Portsmouth: Jamie Ashdown, Tal Ben Haim, Greg Halford, Jason Pearce, Karim Rekik, Scott Allan (Marko Futacs 69), George Thorne (Luca Scapuzzi 81), David Norris, Joel Ward (Kelvin Etuhu), Luke Varney, Chris Maguire. Subs not used: Ricardo Rocha, Ashley Harris.
Yellow Cards: Chris Maguire, Marko Futacs, David Norris.

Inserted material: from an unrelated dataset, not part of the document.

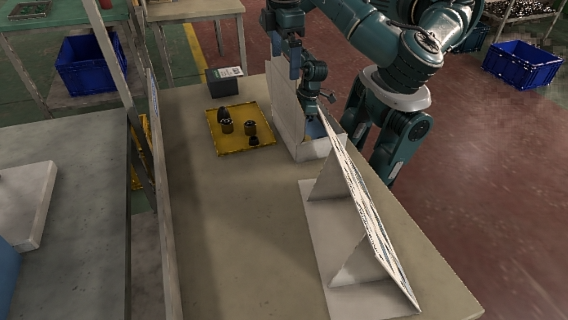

Burnley: Lee Grant, Kieran Trippier, Michael Duff, David Edgar, Ben Mee (Josh McQuoid 71), Dean Marney, Marvin Bartley, Ross Wallace, Chris McCann, Danny Ings (Junior  Stanislas 90+4), Martin Paterson (Charlie Austin 52). Subs not used: Brian Jensen, Cameron Howieson.
Yellow Cards: Lee Grant, Dean Marney, Charlie Austin.

Referee: Stuart Attwell (Nuneaton).

Attendance: 15,739.

Footnotes

Yesterday was just the tenth time Burnley have won an away league game by four or more goals in post war football with just one of those, the earliest of them, by five goals.

They are:

Colchester United,  4-0 in 1998/99
Wrexham, 6-2 in 1991/92
Cambridge United, 4-0 in 1985/86
Sunderland, 4-0 in 1965/66
Leicester City, 6-2 in 1961/62
Birmingham City, 6-2 in 1961/62
Chelsea, 6-2 in 1960/61
Preston North End, 4-0 in 1958/59
West Ham United, 5-0 in 1946/47

Charlie Austin became only the third Burnley player to score a hat trick in a game having come on as a substitute and the first to achieve that in an away game.

The first was Andy Payton in the League Cup tie against Hartlepool United in 2000/01 and the second, in 2006/07, was Gifton Noel-Williams against Barnsley.